I walked out on my job today. It felt great.
I went on my dinner and something inside snapped like a tight cord and I found myself on autopilot, collecting my bag and putting on my coat and then just walking away. I didn't look back once. I was home in twenty minutes and feeling the most euphoric sense of relief.
This weekend has confirmed to me that I've made the right decision. Any doubts I may have had lingering like a bad smell have gone. I know in my heart this is the best decision, the only decision worth making at this moment in time. I'm not just walking away, they've pushed me most of the distance and now I'm just finishing the journey.
I didn't get paid on Friday. Everyone else on the team did, so what's the excuse for not paying me my months wages? If this isn't another element of victimising an individual I don't know what is. Too coincidental. No apology, no haste to rectify this. I spent the weekend without any money, and then Monday morning I received a disgusting 'telling off' from these assholes for voicing my concerns! They expected me to sit there meekly and do another days work without having been paid for the last 4 weeks! Are you kidding me? and to be spoken to like a child again, like shit wiped from a dirty shoe sole, I'm not having it. Not even an apology you know that, not a single 'sorry'.
Their callus attitude makes me feel worse, they have no conscious, they don't appreciate the detrimental effect of not getting paid on time, because they are part of a corrupt and selfish system.

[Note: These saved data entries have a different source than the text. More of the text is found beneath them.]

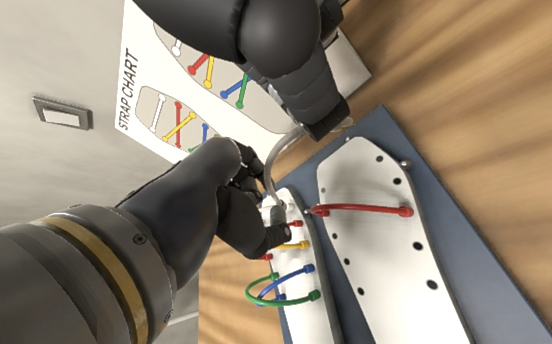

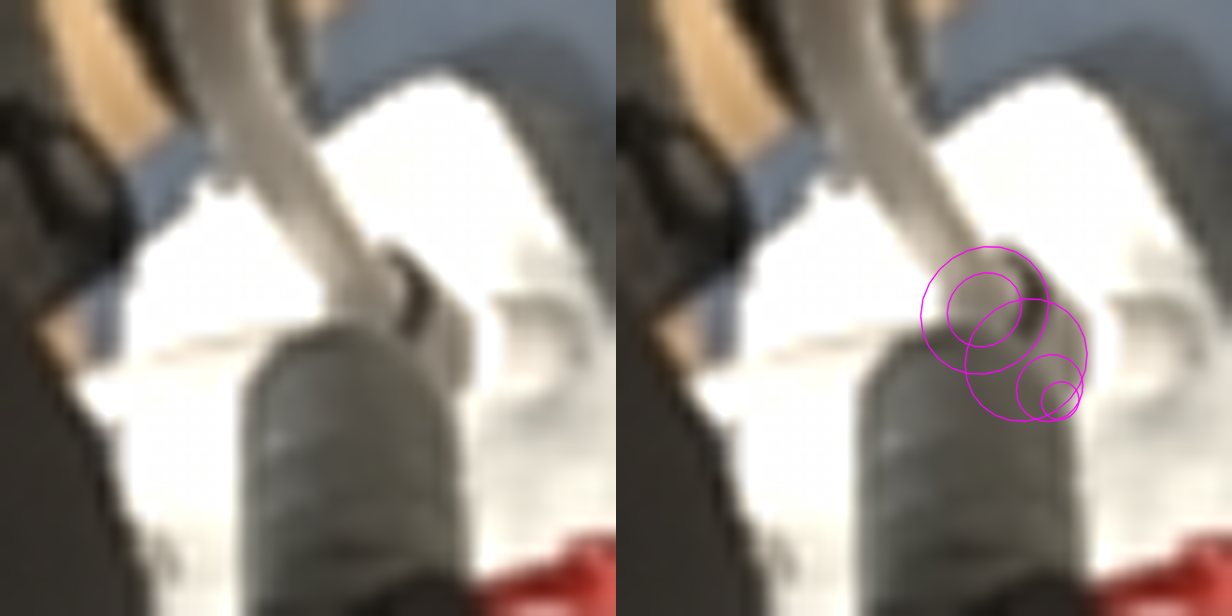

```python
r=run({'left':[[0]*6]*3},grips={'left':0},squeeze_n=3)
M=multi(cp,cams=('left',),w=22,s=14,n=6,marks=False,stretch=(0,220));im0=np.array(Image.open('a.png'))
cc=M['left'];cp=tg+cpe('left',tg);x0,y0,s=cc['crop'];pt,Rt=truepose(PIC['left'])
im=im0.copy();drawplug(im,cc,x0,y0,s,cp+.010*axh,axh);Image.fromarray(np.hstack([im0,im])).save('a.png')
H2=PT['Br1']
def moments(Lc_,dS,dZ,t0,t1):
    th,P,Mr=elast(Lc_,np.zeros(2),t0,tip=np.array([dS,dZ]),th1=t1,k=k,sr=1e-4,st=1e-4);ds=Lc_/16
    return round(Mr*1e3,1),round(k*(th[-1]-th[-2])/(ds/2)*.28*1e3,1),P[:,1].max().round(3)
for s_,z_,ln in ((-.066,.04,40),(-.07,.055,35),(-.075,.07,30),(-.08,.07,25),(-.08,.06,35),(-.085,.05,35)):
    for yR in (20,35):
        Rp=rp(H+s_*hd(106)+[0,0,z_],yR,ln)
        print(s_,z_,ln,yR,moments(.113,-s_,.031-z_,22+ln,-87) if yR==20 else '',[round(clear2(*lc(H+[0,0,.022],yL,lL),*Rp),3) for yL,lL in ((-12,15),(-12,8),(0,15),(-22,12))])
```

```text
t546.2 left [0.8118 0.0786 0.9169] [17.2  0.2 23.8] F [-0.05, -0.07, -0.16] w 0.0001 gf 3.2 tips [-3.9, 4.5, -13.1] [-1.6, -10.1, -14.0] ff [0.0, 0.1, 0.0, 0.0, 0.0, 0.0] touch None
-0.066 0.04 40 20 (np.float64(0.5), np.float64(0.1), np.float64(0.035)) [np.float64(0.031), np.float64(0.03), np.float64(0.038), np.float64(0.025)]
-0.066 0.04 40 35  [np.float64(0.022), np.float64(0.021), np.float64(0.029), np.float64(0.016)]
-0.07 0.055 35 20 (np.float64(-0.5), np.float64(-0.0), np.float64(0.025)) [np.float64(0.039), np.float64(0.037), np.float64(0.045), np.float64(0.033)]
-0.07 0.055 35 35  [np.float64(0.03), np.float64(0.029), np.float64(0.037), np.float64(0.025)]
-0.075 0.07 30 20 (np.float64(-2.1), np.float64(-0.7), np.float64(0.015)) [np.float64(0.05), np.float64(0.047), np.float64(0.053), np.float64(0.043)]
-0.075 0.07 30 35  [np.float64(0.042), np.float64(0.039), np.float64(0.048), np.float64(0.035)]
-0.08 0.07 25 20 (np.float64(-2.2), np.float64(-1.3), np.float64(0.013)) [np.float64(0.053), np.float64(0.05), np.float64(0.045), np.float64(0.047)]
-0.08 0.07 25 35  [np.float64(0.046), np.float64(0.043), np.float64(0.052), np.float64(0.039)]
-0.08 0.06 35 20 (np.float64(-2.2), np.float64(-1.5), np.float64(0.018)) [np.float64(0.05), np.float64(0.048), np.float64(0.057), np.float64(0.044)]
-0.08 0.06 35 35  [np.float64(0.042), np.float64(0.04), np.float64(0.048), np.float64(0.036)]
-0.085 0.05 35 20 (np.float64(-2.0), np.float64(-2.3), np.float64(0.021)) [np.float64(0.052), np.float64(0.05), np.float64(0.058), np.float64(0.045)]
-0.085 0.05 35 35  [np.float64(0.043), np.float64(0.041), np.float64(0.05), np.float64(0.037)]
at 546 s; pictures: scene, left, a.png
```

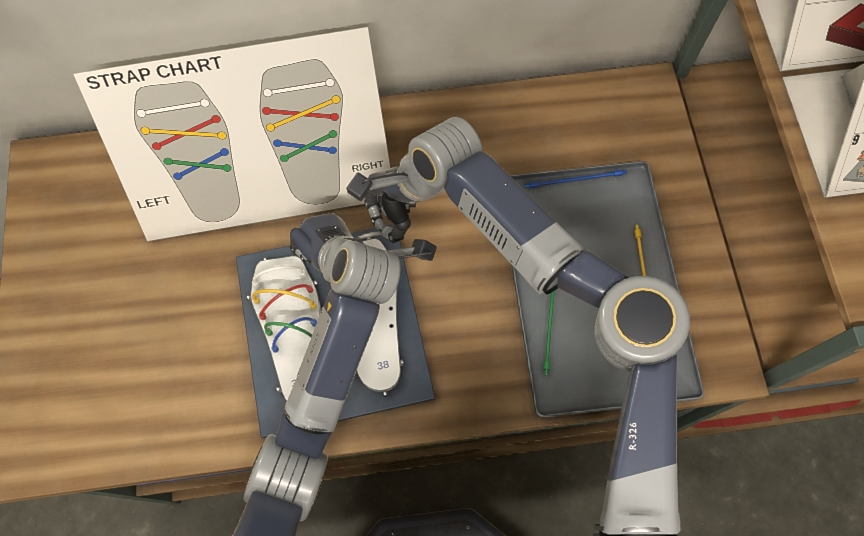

I had made up my mind before now I thought but now it's settled. I don't want to be around those kinds of people everyday. I don't want to be unhappy every night thinking about the next day. I'm done with not being treated fairly. I'm done with being underappreciated. I am worth more than this. So this was my frame of mind when I snapped.
I've walked out and to hell with it all.
Yes I'm taking a risk, I'm also taking my life in my own hands and out of someone else's.
I'll just do what I always do...work with what I have and take it as it comes.
This is life, it's hard, and I'm taking it one step at a time.